Now there is a new digital music revolution and the revolution is Pono.

Pono is a high-resolution digital music format created to fight the ever-expanding loss of sound in the MP3 and CD formats by presenting the full range of the sound the artist recorded in the studio. The project was founded in 2011 by rock legend Neil Young in the hopes to spread his love of music to the younger generation, who have mostly lacked the visceral sound experience that are not available on low-resolution formats that are compressed versions of the master recording tape instead the master tape itself. The Pono files’ resolution ranges from 6-30 times that of an MP3, depending on the master tape’s quality.

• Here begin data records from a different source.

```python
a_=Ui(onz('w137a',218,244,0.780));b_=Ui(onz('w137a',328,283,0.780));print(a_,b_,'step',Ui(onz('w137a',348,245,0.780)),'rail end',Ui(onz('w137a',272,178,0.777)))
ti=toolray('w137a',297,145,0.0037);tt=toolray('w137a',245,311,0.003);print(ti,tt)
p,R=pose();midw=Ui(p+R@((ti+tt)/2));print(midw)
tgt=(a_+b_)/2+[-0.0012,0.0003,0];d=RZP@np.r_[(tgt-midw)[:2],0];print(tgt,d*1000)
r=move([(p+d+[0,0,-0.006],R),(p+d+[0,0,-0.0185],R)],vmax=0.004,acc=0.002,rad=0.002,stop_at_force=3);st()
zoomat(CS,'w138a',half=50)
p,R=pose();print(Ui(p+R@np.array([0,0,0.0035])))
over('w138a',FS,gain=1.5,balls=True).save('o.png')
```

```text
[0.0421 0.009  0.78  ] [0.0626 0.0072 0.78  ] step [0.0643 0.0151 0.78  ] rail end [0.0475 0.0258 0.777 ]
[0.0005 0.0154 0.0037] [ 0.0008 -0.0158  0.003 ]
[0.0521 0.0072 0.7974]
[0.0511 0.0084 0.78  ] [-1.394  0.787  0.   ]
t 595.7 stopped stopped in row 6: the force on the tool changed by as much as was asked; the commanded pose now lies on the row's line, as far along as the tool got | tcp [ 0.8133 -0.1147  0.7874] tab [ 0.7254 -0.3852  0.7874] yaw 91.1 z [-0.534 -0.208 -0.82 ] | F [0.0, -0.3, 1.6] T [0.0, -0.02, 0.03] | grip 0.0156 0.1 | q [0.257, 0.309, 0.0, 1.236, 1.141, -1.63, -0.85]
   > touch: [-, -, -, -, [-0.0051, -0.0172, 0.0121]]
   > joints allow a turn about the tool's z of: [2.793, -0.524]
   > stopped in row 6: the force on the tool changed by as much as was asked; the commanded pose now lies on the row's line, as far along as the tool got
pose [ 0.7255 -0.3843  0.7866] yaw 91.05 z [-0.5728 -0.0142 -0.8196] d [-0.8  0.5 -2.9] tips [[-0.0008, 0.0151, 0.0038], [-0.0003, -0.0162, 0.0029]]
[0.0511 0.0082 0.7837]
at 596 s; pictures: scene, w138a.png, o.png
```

So far, the project has been a massive success, garnering acclaim for a large number of artists while making over $6 million on Kickstarter, making it the third most funded project in the website’s history.

The PonoPlayer, which is being retailed at $399, is easily connectable to both home theater systems and car stereos, as well as with any pair of headphones, allowing Pono to be listened to practically anywhere. Though Pono is is quite small, smaller than a dollar bill, the player’s triangular shape makes it awkward for a pant pocket. Pono is also supported by all major labels and has its own digital music store.

The difference between Pono files and normal MP3s are much more desirable to music fans, but the need to repurchase albums in this new format is a bit of a snag for more cash-strapped users.

With Pono, there is a brand new way to experience music unlike ever before. So where will it take you?